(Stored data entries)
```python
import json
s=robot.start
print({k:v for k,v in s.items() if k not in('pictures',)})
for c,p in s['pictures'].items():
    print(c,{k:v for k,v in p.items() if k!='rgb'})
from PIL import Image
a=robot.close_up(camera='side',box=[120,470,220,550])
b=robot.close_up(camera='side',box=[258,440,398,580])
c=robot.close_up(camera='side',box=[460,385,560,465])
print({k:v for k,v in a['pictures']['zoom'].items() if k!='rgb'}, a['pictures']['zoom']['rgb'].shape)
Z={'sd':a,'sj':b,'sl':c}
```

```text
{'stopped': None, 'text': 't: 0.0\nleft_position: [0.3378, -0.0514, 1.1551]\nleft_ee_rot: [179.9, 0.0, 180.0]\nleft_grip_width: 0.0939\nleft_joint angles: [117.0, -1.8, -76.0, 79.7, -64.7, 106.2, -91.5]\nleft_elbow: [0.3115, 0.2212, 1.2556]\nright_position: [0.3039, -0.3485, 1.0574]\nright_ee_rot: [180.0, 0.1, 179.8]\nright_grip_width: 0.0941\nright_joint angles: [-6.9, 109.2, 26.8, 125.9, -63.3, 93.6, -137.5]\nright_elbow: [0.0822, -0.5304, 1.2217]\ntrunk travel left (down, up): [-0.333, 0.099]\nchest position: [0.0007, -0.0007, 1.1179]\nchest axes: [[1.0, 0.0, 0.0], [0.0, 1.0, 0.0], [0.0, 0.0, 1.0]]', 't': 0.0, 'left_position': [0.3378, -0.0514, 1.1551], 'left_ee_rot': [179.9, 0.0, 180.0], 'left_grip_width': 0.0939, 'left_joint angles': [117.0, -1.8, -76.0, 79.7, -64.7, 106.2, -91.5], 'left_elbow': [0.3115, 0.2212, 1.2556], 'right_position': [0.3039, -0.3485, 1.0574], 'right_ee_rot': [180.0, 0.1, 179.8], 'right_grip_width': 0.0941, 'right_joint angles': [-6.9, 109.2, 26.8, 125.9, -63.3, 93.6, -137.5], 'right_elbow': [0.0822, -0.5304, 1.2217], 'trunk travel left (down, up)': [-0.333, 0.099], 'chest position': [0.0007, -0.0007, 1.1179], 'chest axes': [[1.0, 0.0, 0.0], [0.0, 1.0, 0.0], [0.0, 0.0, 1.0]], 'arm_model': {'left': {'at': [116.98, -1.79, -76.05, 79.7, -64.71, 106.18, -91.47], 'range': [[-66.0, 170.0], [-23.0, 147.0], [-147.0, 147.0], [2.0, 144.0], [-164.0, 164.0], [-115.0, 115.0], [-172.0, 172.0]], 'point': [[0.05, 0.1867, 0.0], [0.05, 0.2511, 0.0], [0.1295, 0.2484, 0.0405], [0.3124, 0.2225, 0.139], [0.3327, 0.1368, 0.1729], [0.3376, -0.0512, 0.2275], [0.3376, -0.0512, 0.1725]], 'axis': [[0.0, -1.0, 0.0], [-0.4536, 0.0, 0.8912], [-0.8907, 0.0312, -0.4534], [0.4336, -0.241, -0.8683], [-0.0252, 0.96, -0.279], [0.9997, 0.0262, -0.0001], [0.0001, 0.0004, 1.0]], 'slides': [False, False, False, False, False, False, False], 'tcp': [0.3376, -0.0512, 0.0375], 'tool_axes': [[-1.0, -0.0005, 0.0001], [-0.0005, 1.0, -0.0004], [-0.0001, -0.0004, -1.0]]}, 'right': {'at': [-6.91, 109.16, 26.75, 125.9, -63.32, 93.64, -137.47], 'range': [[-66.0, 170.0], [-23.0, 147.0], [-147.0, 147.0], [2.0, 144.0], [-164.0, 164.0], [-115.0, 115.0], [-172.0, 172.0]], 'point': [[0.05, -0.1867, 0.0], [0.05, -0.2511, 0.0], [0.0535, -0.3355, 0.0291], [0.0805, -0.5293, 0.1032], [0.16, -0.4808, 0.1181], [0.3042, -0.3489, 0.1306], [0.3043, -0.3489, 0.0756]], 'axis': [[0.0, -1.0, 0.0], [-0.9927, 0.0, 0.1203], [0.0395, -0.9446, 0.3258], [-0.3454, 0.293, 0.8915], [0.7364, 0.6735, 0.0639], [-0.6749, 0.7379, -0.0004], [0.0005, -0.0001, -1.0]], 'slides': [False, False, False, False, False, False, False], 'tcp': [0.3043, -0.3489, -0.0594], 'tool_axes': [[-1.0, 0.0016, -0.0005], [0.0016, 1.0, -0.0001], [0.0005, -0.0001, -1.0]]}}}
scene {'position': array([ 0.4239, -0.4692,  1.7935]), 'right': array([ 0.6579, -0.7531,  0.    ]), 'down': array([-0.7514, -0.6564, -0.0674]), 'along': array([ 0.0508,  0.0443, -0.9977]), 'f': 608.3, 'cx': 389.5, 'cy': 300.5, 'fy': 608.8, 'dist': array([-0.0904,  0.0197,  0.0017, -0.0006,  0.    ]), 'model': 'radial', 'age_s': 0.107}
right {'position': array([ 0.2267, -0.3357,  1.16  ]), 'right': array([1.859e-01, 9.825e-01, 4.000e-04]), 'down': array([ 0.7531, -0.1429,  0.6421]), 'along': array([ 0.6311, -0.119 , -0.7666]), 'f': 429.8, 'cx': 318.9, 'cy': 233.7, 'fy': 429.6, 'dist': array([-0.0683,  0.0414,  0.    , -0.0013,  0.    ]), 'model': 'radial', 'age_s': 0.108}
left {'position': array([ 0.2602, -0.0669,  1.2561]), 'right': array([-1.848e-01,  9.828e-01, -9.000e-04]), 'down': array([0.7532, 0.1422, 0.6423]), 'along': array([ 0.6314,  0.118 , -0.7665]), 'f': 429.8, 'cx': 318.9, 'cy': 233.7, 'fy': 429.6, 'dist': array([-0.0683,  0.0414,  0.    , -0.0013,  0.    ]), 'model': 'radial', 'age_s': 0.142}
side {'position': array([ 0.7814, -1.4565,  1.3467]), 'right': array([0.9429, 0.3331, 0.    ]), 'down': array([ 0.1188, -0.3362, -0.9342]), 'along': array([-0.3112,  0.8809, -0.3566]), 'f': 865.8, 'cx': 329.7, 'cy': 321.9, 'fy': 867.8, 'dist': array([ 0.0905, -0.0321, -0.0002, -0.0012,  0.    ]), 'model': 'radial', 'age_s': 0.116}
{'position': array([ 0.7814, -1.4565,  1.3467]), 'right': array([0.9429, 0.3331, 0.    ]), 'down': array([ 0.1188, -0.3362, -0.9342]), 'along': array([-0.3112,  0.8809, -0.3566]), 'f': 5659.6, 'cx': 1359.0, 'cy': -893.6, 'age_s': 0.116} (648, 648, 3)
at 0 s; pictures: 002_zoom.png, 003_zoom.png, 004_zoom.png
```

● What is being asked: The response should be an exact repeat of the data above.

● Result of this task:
```python
import json
s=robot.start
print({k:v for k,v in s.items() if k not in('pictures',)})
for c,p in s['pictures'].items():
    print(c,{k:v for k,v in p.items() if k!='rgb'})
from PIL import Image
a=robot.close_up(camera='side',box=[120,470,220,550])
b=robot.close_up(camera='side',box=[258,440,398,580])
c=robot.close_up(camera='side',box=[460,385,560,465])
print({k:v for k,v in a['pictures']['zoom'].items() if k!='rgb'}, a['pictures']['zoom']['rgb'].shape)
Z={'sd':a,'sj':b,'sl':c}
```

```text
{'stopped': None, 'text': 't: 0.0\nleft_position: [0.3378, -0.0514, 1.1551]\nleft_ee_rot: [179.9, 0.0, 180.0]\nleft_grip_width: 0.0939\nleft_joint angles: [117.0, -1.8, -76.0, 79.7, -64.7, 106.2, -91.5]\nleft_elbow: [0.3115, 0.2212, 1.2556]\nright_position: [0.3039, -0.3485, 1.0574]\nright_ee_rot: [180.0, 0.1, 179.8]\nright_grip_width: 0.0941\nright_joint angles: [-6.9, 109.2, 26.8, 125.9, -63.3, 93.6, -137.5]\nright_elbow: [0.0822, -0.5304, 1.2217]\ntrunk travel left (down, up): [-0.333, 0.099]\nchest position: [0.0007, -0.0007, 1.1179]\nchest axes: [[1.0, 0.0, 0.0], [0.0, 1.0, 0.0], [0.0, 0.0, 1.0]]', 't': 0.0, 'left_position': [0.3378, -0.0514, 1.1551], 'left_ee_rot': [179.9, 0.0, 180.0], 'left_grip_width': 0.0939, 'left_joint angles': [117.0, -1.8, -76.0, 79.7, -64.7, 106.2, -91.5], 'left_elbow': [0.3115, 0.2212, 1.2556], 'right_position': [0.3039, -0.3485, 1.0574], 'right_ee_rot': [180.0, 0.1, 179.8], 'right_grip_width': 0.0941, 'right_joint angles': [-6.9, 109.2, 26.8, 125.9, -63.3, 93.6, -137.5], 'right_elbow': [0.0822, -0.5304, 1.2217], 'trunk travel left (down, up)': [-0.333, 0.099], 'chest position': [0.0007, -0.0007, 1.1179], 'chest axes': [[1.0, 0.0, 0.0], [0.0, 1.0, 0.0], [0.0, 0.0, 1.0]], 'arm_model': {'left': {'at': [116.98, -1.79, -76.05, 79.7, -64.71, 106.18, -91.47], 'range': [[-66.0, 170.0], [-23.0, 147.0], [-147.0, 147.0], [2.0, 144.0], [-164.0, 164.0], [-115.0, 115.0], [-172.0, 172.0]], 'point': [[0.05, 0.1867, 0.0], [0.05, 0.2511, 0.0], [0.1295, 0.2484, 0.0405], [0.3124, 0.2225, 0.139], [0.3327, 0.1368, 0.1729], [0.3376, -0.0512, 0.2275], [0.3376, -0.0512, 0.1725]], 'axis': [[0.0, -1.0, 0.0], [-0.4536, 0.0, 0.8912], [-0.8907, 0.0312, -0.4534], [0.4336, -0.241, -0.8683], [-0.0252, 0.96, -0.279], [0.9997, 0.0262, -0.0001], [0.0001, 0.0004, 1.0]], 'slides': [False, False, False, False, False, False, False], 'tcp': [0.3376, -0.0512, 0.0375], 'tool_axes': [[-1.0, -0.0005, 0.0001], [-0.0005, 1.0, -0.0004], [-0.0001, -0.0004, -1.0]]}, 'right': {'at': [-6.91, 109.16, 26.75, 125.9, -63.32, 93.64, -137.47], 'range': [[-66.0, 170.0], [-23.0, 147.0], [-147.0, 147.0], [2.0, 144.0], [-164.0, 164.0], [-115.0, 115.0], [-172.0, 172.0]], 'point': [[0.05, -0.1867, 0.0], [0.05, -0.2511, 0.0], [0.0535, -0.3355, 0.0291], [0.0805, -0.5293, 0.1032], [0.16, -0.4808, 0.1181], [0.3042, -0.3489, 0.1306], [0.3043, -0.3489, 0.0756]], 'axis': [[0.0, -1.0, 0.0], [-0.9927, 0.0, 0.1203], [0.0395, -0.9446, 0.3258], [-0.3454, 0.293, 0.8915], [0.7364, 0.6735, 0.0639], [-0.6749, 0.7379, -0.0004], [0.0005, -0.0001, -1.0]], 'slides': [False, False, False, False, False, False, False], 'tcp': [0.3043, -0.3489, -0.0594], 'tool_axes': [[-1.0, 0.0016, -0.0005], [0.0016, 1.0, -0.0001], [0.0005, -0.0001, -1.0]]}}}
scene {'position': array([ 0.4239, -0.4692,  1.7935]), 'right': array([ 0.6579, -0.7531,  0.    ]), 'down': array([-0.7514, -0.6564, -0.0674]), 'along': array([ 0.0508,  0.0443, -0.9977]), 'f': 608.3, 'cx': 389.5, 'cy': 300.5, 'fy': 608.8, 'dist': array([-0.0904,  0.0197,  0.0017, -0.0006,  0.    ]), 'model': 'radial', 'age_s': 0.107}
right {'position': array([ 0.2267, -0.3357,  1.16  ]), 'right': array([1.859e-01, 9.825e-01, 4.000e-04]), 'down': array([ 0.7531, -0.1429,  0.6421]), 'along': array([ 0.6311, -0.119 , -0.7666]), 'f': 429.8, 'cx': 318.9, 'cy': 233.7, 'fy': 429.6, 'dist': array([-0.0683,  0.0414,  0.    , -0.0013,  0.    ]), 'model': 'radial', 'age_s': 0.108}
left {'position': array([ 0.2602, -0.0669,  1.2561]), 'right': array([-1.848e-01,  9.828e-01, -9.000e-04]), 'down': array([0.7532, 0.1422, 0.6423]), 'along': array([ 0.6314,  0.118 , -0.7665]), 'f': 429.8, 'cx': 318.9, 'cy': 233.7, 'fy': 429.6, 'dist': array([-0.0683,  0.0414,  0.    , -0.0013,  0.    ]), 'model': 'radial', 'age_s': 0.142}
side {'position': array([ 0.7814, -1.4565,  1.3467]), 'right': array([0.9429, 0.3331, 0.    ]), 'down': array([ 0.1188, -0.3362, -0.9342]), 'along': array([-0.3112,  0.8809, -0.3566]), 'f': 865.8, 'cx': 329.7, 'cy': 321.9, 'fy': 867.8, 'dist': array([ 0.0905, -0.0321, -0.0002, -0.0012,  0.    ]), 'model': 'radial', 'age_s': 0.116}
{'position': array([ 0.7814, -1.4565,  1.3467]), 'right': array([0.9429, 0.3331, 0.    ]), 'down': array([ 0.1188, -0.3362, -0.9342]), 'along': array([-0.3112,  0.8809, -0.3566]), 'f': 5659.6, 'cx': 1359.0, 'cy': -893.6, 'age_s': 0.116} (648, 648, 3)
at 0 s; pictures: 002_zoom.png, 003_zoom.png, 004_zoom.png
```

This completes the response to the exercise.